CON: Requires duplicate staff, hardware and space, which may make it a very expensive choice.

·        Hot Site. A separate operation that’s ready on a standby basis with compatible hardware, power, communications and other necessary assets. Must be regularly tested to assure readiness.
PRO: Doesn’t require a duplicate staff. Can generally be made fully operational in 24-36 hours.
CON: Requires duplicate hardware and space.

·        Cold site. A separate facility that isn’t operational but can be made operational within a reasonable period of time. Electric power and communication access is available, but the computer hardware isn’t in place.
PRO: Doesn’t require duplicate staff or hardware. Least expensive choice.
CON: Requires duplicate space. Provides partial recovery in five or more days but full recovery takes longer.

Regardless which BC plan you choose, your priority should be resiliency--assuring reliability within the data center so that, perhaps, Plan B may never be necessary. Experts point out that backing up electronic data to an off-site location as frequently as possible is the very best, simplest way to prevent catastrophes. With the popularity of cloud computing, electronic vaulting is a no-brainer.

What you don’t want to do is backup data daily but only move it off-site, say, once a month. This means that if a disaster occurs 28 days from the most recent transfer, you’re at risk of losing almost a month’s worth of data. A weekly transfer is recommended.
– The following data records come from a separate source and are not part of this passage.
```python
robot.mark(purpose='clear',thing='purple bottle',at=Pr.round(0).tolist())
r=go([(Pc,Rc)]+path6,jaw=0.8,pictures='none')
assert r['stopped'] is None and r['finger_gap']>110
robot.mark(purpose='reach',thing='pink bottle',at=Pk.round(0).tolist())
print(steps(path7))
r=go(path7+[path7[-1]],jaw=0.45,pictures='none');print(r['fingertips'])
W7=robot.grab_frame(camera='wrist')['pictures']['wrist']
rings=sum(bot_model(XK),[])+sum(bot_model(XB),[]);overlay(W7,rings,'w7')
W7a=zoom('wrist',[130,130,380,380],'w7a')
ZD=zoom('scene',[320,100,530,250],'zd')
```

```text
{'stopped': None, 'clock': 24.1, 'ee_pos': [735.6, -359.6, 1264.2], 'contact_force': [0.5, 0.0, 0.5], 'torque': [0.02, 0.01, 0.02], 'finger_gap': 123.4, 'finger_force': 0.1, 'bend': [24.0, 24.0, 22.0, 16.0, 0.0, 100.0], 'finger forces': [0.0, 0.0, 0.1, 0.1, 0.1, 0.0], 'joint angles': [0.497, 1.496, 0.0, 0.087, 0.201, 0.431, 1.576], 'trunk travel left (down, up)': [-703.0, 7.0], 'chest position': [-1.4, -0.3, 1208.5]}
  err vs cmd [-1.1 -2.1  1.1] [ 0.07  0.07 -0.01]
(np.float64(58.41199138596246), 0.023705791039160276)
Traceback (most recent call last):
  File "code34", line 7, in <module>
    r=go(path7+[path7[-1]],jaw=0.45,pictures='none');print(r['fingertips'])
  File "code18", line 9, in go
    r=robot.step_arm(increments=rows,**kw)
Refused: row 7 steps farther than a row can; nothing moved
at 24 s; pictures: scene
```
And be sure your staff knows how to access the data that’s offsite. A planning session is critical to determine that everyone knows where the data is and how to get to it.

Also, are you sure you are backing up everything, even the data that employees are working on at home on their laptops? Or from the Macs in your art department, which may not be part of your main data center?

Smaller companies may try to cut corners and save money by storing data onsite in a so-called fireproof enclosure, like a safe. Be aware that safes may be fire-resistant but they aren’t fire-proof. And if the data is on the premises, what happens if a fire or other disaster prevents you from accessing the building? Or perhaps the building is destroyed?

 Here are some other no-no’s to avoid:

·        Don’t overplan by addressing every single disaster that could possibly occur. It’s more important to prioritize. One company put a lot of effort into determining what they would do if a terrorist walked in the door. Wasn’t it more likely that a fire would occur? The largest percentage of outages in data centers result from human errors and power failures, not from earthquakes or bomb explosions. Spend your time and effort on the most likely occurrences.

·        Don’t rest on your laurels. When you get a plan in place, keep testing and improving it. Planning that appears adequate on paper may have glitches in an actual emergency. Conducting periodic exercises will help to discover what needs to be corrected before a disaster strikes.